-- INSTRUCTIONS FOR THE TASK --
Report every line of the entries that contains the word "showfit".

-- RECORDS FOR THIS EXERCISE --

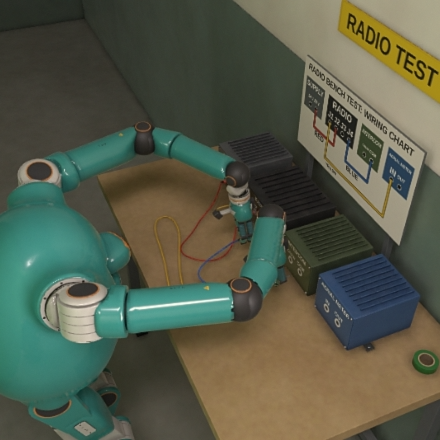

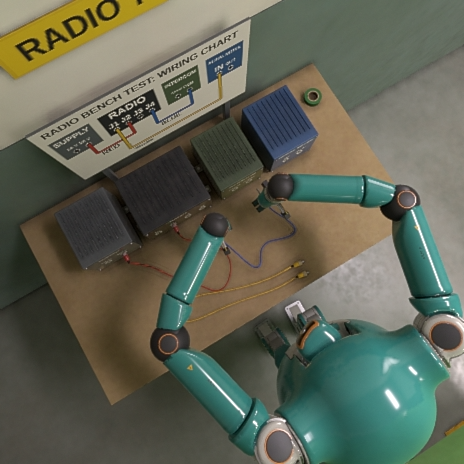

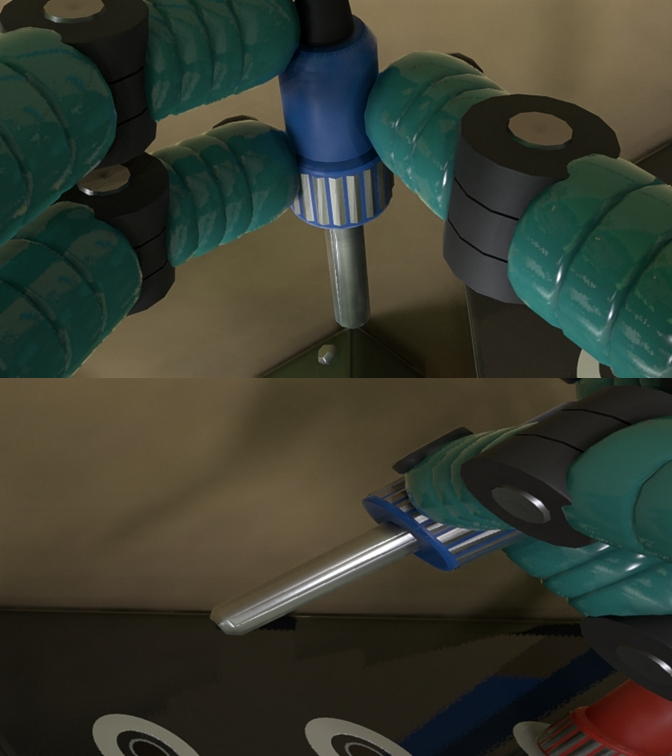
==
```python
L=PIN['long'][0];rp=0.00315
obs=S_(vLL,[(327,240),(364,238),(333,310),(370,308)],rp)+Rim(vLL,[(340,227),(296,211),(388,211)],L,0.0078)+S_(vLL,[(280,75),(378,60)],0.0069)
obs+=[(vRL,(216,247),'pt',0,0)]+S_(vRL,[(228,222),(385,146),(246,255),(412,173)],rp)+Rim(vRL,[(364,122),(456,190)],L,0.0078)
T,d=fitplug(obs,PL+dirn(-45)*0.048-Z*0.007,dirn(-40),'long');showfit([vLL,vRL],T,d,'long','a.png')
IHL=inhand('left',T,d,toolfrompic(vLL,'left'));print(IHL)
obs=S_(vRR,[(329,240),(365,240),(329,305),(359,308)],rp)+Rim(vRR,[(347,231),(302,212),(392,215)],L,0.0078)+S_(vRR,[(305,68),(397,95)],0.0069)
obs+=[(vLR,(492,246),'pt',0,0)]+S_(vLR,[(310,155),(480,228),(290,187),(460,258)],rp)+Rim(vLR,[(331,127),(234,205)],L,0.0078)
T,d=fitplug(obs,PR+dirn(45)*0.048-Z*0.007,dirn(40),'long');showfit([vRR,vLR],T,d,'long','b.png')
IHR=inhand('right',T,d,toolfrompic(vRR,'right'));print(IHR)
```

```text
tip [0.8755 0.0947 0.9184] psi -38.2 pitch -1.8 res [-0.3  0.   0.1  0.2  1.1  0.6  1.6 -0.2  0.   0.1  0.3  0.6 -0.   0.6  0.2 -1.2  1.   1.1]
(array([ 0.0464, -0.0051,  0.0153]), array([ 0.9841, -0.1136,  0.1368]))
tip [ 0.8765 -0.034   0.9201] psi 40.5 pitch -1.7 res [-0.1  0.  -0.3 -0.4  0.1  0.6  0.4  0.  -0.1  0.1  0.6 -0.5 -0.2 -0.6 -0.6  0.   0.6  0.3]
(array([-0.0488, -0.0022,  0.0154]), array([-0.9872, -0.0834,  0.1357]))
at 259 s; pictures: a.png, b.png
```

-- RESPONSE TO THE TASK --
T,d=fitplug(obs,PL+dirn(-45)*0.048-Z*0.007,dirn(-40),'long');showfit([vLL,vRL],T,d,'long','a.png')
T,d=fitplug(obs,PR+dirn(45)*0.048-Z*0.007,dirn(40),'long');showfit([vRR,vLR],T,d,'long','b.png')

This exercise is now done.